Finalmente, en el número 3 del mismo artículo la Constitución opta por uno de los concretos sistemas que pueden marcar las relaciones entre el Estado y las religiones, y elige el Estado aconfesional, que no es el laico de la República francesa, como tampoco es el confesional, a favor de la religión anglicana, que rige en el Reino Unido; y por eso en España, de manera similar a lo que sucede en los Estados Unidos de América, se proclama que “ninguna confesión tendrá carácter estatal”, pero de manera consecuente y razonable se agrega: “Los poderes públicos tendrán en cuenta las creencias religiosas de la sociedad española y mantendrán las consiguientes relaciones de cooperación con la Iglesia católica y las demás confesiones”.
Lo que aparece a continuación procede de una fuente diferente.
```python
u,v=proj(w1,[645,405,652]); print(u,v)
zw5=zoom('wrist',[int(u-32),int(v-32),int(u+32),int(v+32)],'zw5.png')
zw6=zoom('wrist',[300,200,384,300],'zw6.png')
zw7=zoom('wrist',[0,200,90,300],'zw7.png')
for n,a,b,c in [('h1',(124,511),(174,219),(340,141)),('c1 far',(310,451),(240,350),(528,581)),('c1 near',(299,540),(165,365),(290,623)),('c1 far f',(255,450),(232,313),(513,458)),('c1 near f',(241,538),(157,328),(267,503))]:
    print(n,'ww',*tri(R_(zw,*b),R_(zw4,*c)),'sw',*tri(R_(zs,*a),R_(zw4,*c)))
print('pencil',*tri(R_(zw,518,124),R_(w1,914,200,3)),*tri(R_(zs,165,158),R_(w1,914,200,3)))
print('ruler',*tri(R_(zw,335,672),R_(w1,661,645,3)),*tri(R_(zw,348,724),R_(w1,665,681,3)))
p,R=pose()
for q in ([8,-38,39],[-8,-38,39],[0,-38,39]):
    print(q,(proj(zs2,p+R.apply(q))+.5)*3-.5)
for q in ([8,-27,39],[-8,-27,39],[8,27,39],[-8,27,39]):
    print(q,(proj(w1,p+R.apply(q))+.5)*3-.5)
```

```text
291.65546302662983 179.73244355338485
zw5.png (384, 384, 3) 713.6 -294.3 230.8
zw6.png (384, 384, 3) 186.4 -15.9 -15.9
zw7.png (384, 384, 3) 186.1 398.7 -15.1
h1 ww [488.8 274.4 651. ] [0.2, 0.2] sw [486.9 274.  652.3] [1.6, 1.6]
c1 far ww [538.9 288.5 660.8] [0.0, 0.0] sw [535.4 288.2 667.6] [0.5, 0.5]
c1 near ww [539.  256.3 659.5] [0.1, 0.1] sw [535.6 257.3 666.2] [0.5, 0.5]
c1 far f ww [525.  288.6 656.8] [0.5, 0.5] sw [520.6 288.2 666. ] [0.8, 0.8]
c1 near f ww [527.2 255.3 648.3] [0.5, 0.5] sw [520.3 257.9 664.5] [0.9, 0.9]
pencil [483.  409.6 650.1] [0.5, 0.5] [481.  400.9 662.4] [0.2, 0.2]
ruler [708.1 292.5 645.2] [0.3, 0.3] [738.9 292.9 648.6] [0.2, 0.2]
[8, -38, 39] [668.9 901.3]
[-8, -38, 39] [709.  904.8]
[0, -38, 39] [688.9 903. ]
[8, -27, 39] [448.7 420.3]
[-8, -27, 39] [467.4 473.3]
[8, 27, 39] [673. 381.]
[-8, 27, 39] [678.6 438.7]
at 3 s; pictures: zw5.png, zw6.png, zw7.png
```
Hay que repetir, una vez más, que la libertad religiosa no depende de la confesionalidad, aconfesionalidad o laicidad del Estado, sino de que los ciudadanos de las diferentes confesiones religiosas puedan profesar y practicar sin trabas sus creencias. Y si en un sistema aconfesional como el nuestro se han de tener en cuenta, para colaborar con ellas y no para enfrentarse a las mismas, todas las confesiones reconocidas y que respeten los derechos humanos, resultaba razonablemente obligada la mención a la Iglesia católica, porque no solo está en la sociedad de manera mayoritaria y prestando servicios en la enseñanza, la sanidad y la atención social, sino también porque está en nuestra historia, en nuestros monumentos, en nuestro arte, en nuestra literatura y en toda la cultura española, como ha puesto de manifiesto con lucidez en estas mismas páginas Fernando García de Cortázar.

La consecuencia natural del derecho a profesar y practicar públicamente una fe religiosa es la de poder transmitirla a sus descendientes; consecuente con este principio, el artículo 27 de la Constitución dice en su número 3: “Los poderes públicos garantizan el derecho que asiste a los padres para que sus hijos reciban la formación religiosa y moral que esté de acuerdo con sus propias convicciones”. Fruto de esta opción constitucional equilibrada y razonable fueron los acuerdos con la Santa Sede (no Concordato), que con la fuerza de un tratado internacional han ido dando lugar a desarrollos legislativos en materias estrictamente religiosa, tributaria y de enseñanza; situación de la que también disfrutan otras confesiones reconocidas, manteniéndose un clima pacificado en la sociedad española.

En un sistema democrático nada hay que objetar a las pretensiones de modificación en estas materias hacia un sistema completamente laico, aunque, dado el lugar que ocupan en la primera de nuestras leyes, exigirán una reforma constitucional de gran envergadura; pero lo que no cabe, y sería muy peligroso, es ir dando pasos de hecho para acabar alterando la regulación constitucional por la puerta de atrás. Y cabe además hacernos todos una pregunta: ¿de verdad este es un problema social demandado por una mayoría de ciudadanos?